In the future, Mellace wants to grow his plants in the ground, shielded by low greenhouses. And he’s not looking for farm status or tax breaks.

“It’s a plant. You can’t convert this into industrial if it’s a plant. How?,” said Mellace. “As far as farming is concerned, the definition of farming is plants and animals…The definition of industrial does not include plants and/or animals.”

Mellace supports closing grow-ops in residential areas, and moving them to regulated locations that are known to RCMP and Health Canada. His current set-up fits this criteria, he said.

“I’m nowhere near a hospital, nowhere near a school. No neighbours, no nothing. And that’s the way it should be. You’re supposed to be in remote areas. Don’t even be anywhere near the city,” he said.

FVRD will consider zoning of medical marijuana at the next electoral area services committee on Nov. 13 at 1 p.m. in Chilliwack.

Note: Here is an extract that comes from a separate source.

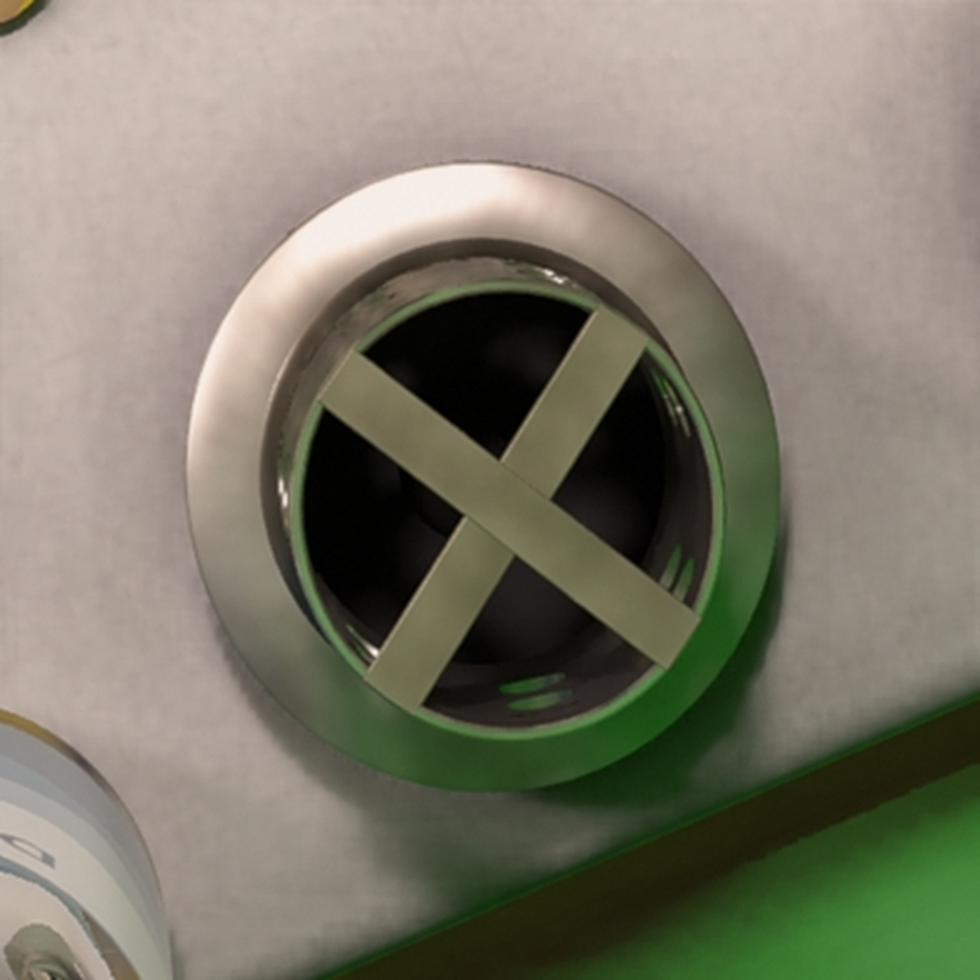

Mellace said he is applying to be a delegate at the meeting in order to present his case.

The City of Abbotsford is moving to ban medical marijuana grow-ops within city limits entirely.

The federal government is phasing out the rules that allow private users to grow pot in their homes, the licence under which Mellace has been operating since 2002. Instead, pot will be grown in factory farms monitored by the RCMP and public health inspectors. The first licences to operate such farms have already been granted.

NOT YOUR AVERAGE GROW-OP

Ever since Mellace made headlines in 2010 for smoking a joint – legally – on Parliament Hill, he has been pushing the boundaries with his buds. With help from researchers at various Canadian universities, Mellace has developed a way to separate the high-inducing chemical – THC – from the chemicals that relieve pain – CBD and CBN.

The result is a skin cream that relieves arthritis. It’s a butter that bakes into cookies. It’s a throat lozange.

“We’re not promoting the smoking park,” said Mellace. “We liquify it. So by liquifying it, we can give you more CBD, more CBN, and take out the THC, so there’s no high.”

Mellace is thinking about people aged 40 plus, for whom a medicated pasta sauce or a candy may be more accessible than smoking. Some of his products contain THC; others don’t. As Mellace experiments with his buds, he is learning to control the amount of THC in the product. In the future, he could customize medicated creams and sauces to clients’ specifications.

“There’s no addiction. There’s no high. You’re getting the pain relief you want and you can still go to work, without having that social nightmare of getting addicted,” Mellace said. “This is all natural. It’s all organic, there’s no pesticides, no carcinogens…We just want to give the doctors more tools to work with.”

For now, Mellace can’t sell any of the products. He can only produce them for personal consumption, he said.

But he expects regulations to change soon. And when they do, Mellace is ready to move quickly.

“Nobody has this yet. We were the first ones. We’ve always been the pioneers in extraction and research and development. We have seven years of it already in play. We’re ready for clinical trials. We’re waiting,” said Mellace.